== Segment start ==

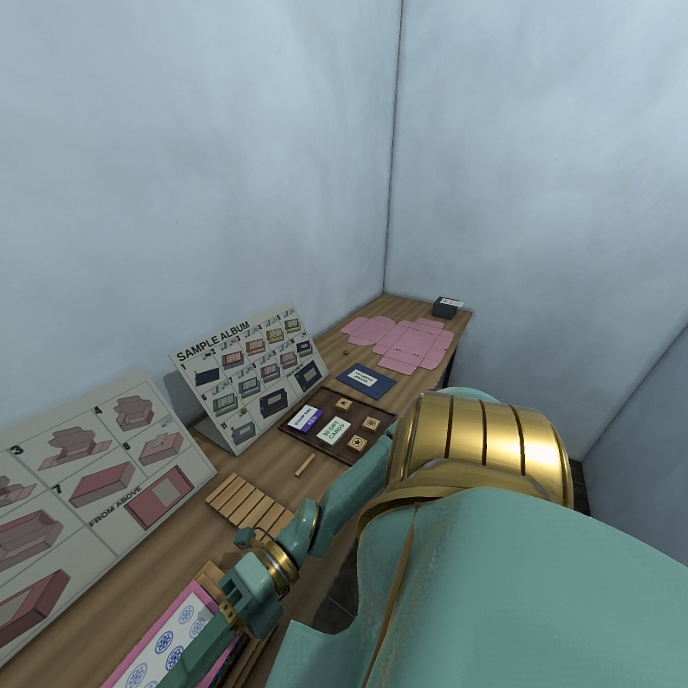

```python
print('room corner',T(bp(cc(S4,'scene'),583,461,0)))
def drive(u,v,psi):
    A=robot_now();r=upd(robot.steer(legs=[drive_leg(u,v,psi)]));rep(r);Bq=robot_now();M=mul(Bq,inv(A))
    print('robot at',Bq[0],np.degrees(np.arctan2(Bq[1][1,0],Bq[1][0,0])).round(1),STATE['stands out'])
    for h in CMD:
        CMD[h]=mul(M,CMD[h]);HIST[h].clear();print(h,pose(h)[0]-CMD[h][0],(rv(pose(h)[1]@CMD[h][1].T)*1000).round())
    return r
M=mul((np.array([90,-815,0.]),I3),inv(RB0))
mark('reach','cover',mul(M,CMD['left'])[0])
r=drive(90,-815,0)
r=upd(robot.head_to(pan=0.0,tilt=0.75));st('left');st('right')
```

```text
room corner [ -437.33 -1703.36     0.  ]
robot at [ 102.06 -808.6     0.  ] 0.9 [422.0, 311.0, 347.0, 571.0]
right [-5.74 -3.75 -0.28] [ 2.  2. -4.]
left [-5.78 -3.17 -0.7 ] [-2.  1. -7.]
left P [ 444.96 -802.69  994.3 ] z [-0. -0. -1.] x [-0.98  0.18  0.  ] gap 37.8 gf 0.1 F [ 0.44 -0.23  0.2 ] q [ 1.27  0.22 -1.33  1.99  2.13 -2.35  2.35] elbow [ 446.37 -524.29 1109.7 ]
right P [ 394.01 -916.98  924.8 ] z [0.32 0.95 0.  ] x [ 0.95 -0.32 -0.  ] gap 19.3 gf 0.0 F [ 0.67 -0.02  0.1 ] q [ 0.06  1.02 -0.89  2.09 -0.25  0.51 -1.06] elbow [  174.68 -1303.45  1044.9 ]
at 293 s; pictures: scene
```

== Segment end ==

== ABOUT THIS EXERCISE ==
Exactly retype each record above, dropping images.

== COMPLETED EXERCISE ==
```python
print('room corner',T(bp(cc(S4,'scene'),583,461,0)))
def drive(u,v,psi):
    A=robot_now();r=upd(robot.steer(legs=[drive_leg(u,v,psi)]));rep(r);Bq=robot_now();M=mul(Bq,inv(A))
    print('robot at',Bq[0],np.degrees(np.arctan2(Bq[1][1,0],Bq[1][0,0])).round(1),STATE['stands out'])
    for h in CMD:
        CMD[h]=mul(M,CMD[h]);HIST[h].clear();print(h,pose(h)[0]-CMD[h][0],(rv(pose(h)[1]@CMD[h][1].T)*1000).round())
    return r
M=mul((np.array([90,-815,0.]),I3),inv(RB0))
mark('reach','cover',mul(M,CMD['left'])[0])
r=drive(90,-815,0)
r=upd(robot.head_to(pan=0.0,tilt=0.75));st('left');st('right')
```

```text
room corner [ -437.33 -1703.36     0.  ]
robot at [ 102.06 -808.6     0.  ] 0.9 [422.0, 311.0, 347.0, 571.0]
right [-5.74 -3.75 -0.28] [ 2.  2. -4.]
left [-5.78 -3.17 -0.7 ] [-2.  1. -7.]
left P [ 444.96 -802.69  994.3 ] z [-0. -0. -1.] x [-0.98  0.18  0.  ] gap 37.8 gf 0.1 F [ 0.44 -0.23  0.2 ] q [ 1.27  0.22 -1.33  1.99  2.13 -2.35  2.35] elbow [ 446.37 -524.29 1109.7 ]
right P [ 394.01 -916.98  924.8 ] z [0.32 0.95 0.  ] x [ 0.95 -0.32 -0.  ] gap 19.3 gf 0.0 F [ 0.67 -0.02  0.1 ] q [ 0.06  1.02 -0.89  2.09 -0.25  0.51 -1.06] elbow [  174.68 -1303.45  1044.9 ]
at 293 s; pictures: scene
```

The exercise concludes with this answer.